What type of pizza do you prefer?

I guess what I like the most would be considered "Neo-Neapolitan". I'm not a big fan of lots of toppings, and I love pizzas cooked hot and fast.

The Pizza Cognition Theory states that "the first slice of pizza a child sees and tastes ... becomes, for him, pizza." Do you remember your first slice? Where was it from, is the place still around, and if so, does it hold up? On that note, has your taste in pizza evolved over time?

I don't remember what my first taste of pizza was, though I'm willing to bet it was a Chicago style deep dish pizza (I grew up in St. Louis, and we had a handful of places that served it). I'm not a fan of deep dish pizza these days at all, so I think I just ruined the Pizza Cognition Theory.

I do remember making homemade "pizza" as a kid, and I can still taste it to this day it was so memorable. Though I will probably never make it again, I'll happily describe it: we rolled out biscuit dough (the kind you can pick up in the cold sections of the grocery store), mixed powdered spaghetti sauce mix and tomato paste for the sauce, then came slices of pepperoni, and after that whatever cheese we had around. It was horrible, but it was just sooo good at the same time. I'm sure I just made half your readers sick, but hey, I was a kid and some kids will eat any type of pizza you give them.

I can tell you what pizza ended up changing me forever though, and that was Shakespeare's Pizza in Columbia, MO. When I was going to college in Columbia I think I probably ate there about once a week, it was simply so good. I even remember the very first pizza I ever ordered (pepperoni and green pepper), and who I was with! And the restaurant was always tons of fun—you could even buy balls of dough for a dollar to take home and make your own pizzas with, which we did a number of times. What kind of restaurant owners do that? You could tell they loved pizza and if you weren't eating it at Shake's, they at least wanted you to have some good dough to use at home.

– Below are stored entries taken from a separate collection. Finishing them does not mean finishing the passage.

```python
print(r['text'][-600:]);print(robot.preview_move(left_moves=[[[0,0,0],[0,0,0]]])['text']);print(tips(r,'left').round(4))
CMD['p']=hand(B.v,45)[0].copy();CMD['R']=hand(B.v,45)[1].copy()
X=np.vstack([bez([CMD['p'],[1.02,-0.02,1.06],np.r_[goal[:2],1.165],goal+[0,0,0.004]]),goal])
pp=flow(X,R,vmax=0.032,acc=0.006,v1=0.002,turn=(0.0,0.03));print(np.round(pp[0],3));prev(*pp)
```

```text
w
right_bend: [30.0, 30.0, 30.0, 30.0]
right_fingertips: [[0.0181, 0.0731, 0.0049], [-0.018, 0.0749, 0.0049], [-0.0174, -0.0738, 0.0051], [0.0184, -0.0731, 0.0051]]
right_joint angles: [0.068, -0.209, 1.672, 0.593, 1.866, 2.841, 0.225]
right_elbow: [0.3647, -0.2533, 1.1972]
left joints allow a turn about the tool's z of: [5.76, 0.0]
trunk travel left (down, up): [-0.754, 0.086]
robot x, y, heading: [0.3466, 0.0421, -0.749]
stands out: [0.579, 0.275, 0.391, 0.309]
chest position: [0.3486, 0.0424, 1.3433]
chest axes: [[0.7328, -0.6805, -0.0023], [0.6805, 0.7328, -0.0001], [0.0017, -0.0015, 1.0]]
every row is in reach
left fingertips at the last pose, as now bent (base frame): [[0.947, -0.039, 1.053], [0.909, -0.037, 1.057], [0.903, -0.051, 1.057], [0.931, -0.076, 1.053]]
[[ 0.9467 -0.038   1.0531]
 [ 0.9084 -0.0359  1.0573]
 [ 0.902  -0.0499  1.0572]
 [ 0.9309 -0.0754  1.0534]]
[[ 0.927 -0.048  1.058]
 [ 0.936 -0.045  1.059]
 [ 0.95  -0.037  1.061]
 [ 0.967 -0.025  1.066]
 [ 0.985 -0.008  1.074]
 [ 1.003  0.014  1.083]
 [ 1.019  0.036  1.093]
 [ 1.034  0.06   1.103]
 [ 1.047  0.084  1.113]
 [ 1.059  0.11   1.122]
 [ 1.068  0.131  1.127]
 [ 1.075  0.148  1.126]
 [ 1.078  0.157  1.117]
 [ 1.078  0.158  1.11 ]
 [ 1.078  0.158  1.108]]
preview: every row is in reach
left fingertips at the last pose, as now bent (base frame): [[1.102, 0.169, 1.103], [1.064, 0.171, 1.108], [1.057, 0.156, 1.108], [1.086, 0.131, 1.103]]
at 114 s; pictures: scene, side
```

It was sometimes hit and miss though, and I eventually found out that they were making huge batches of dough and would use it as soon as 15 minutes after mixing it together. So if you got unlucky and got some dough that hadn't risen enough, things tasted odd. Of course the alternative was running out of dough for the night like some restaurants do, and that would just make for a lot of very sad college students. It was usually really great though.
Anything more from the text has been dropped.